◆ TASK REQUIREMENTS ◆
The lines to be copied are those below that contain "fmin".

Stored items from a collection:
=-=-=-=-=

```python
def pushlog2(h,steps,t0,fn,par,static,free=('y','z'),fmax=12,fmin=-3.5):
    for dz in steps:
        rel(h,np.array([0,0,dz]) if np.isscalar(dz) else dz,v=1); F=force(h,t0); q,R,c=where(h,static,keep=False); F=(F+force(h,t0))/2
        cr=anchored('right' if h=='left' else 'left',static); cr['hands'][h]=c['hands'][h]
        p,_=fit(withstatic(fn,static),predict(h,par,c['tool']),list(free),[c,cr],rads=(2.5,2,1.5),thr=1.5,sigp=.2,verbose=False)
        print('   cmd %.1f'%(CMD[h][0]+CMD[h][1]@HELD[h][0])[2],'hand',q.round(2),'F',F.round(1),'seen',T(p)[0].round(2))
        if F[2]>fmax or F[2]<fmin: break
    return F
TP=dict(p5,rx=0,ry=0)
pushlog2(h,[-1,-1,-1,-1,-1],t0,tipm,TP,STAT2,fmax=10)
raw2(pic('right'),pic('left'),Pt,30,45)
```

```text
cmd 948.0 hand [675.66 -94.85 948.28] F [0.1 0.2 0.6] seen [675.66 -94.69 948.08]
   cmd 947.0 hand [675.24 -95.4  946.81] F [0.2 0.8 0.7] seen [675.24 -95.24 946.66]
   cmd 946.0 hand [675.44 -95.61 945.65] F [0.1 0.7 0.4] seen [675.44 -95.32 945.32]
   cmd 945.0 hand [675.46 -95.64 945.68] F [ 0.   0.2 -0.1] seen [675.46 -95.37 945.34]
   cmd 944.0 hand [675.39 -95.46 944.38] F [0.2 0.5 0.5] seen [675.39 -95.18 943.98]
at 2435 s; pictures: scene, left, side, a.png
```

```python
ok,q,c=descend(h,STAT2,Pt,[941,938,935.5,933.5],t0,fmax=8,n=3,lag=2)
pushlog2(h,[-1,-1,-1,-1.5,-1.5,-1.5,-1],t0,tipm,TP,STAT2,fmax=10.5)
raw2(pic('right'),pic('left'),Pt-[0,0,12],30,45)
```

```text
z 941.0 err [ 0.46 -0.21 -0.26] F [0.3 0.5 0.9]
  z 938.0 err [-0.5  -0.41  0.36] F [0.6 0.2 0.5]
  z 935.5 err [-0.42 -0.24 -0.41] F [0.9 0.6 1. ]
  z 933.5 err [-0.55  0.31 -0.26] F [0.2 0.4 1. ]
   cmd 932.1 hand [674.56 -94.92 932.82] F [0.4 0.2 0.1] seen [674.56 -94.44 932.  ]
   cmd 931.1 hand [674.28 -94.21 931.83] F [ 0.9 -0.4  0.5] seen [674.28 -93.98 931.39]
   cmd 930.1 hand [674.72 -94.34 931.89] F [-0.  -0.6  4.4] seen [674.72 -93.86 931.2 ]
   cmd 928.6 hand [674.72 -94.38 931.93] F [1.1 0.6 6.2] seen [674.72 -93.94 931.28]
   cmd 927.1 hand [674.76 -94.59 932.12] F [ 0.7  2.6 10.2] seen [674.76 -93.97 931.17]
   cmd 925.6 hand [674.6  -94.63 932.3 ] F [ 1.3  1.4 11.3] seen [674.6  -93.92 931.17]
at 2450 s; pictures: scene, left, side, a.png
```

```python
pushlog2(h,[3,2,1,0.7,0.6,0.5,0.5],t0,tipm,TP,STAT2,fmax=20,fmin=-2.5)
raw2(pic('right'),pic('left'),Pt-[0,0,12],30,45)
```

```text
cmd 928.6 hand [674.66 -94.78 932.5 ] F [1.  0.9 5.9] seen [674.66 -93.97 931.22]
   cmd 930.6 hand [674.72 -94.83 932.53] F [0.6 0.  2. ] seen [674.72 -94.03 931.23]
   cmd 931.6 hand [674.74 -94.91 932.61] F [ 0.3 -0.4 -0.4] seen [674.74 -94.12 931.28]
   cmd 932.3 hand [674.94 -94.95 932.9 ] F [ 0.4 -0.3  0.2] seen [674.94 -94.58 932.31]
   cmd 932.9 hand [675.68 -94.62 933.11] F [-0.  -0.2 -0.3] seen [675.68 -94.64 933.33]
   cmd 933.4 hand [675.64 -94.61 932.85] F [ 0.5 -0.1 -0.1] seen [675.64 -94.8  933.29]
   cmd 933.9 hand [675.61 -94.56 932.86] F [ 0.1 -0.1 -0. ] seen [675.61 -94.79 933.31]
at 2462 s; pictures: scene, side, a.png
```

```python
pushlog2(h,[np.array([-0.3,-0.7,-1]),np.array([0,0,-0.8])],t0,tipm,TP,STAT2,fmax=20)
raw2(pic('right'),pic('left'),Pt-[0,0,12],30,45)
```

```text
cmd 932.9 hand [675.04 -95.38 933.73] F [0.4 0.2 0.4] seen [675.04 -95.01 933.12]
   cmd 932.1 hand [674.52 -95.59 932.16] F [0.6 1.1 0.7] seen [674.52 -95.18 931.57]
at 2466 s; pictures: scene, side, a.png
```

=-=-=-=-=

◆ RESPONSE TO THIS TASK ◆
def pushlog2(h,steps,t0,fn,par,static,free=('y','z'),fmax=12,fmin=-3.5):
        if F[2]>fmax or F[2]<fmin: break
pushlog2(h,[3,2,1,0.7,0.6,0.5,0.5],t0,tipm,TP,STAT2,fmax=20,fmin=-2.5)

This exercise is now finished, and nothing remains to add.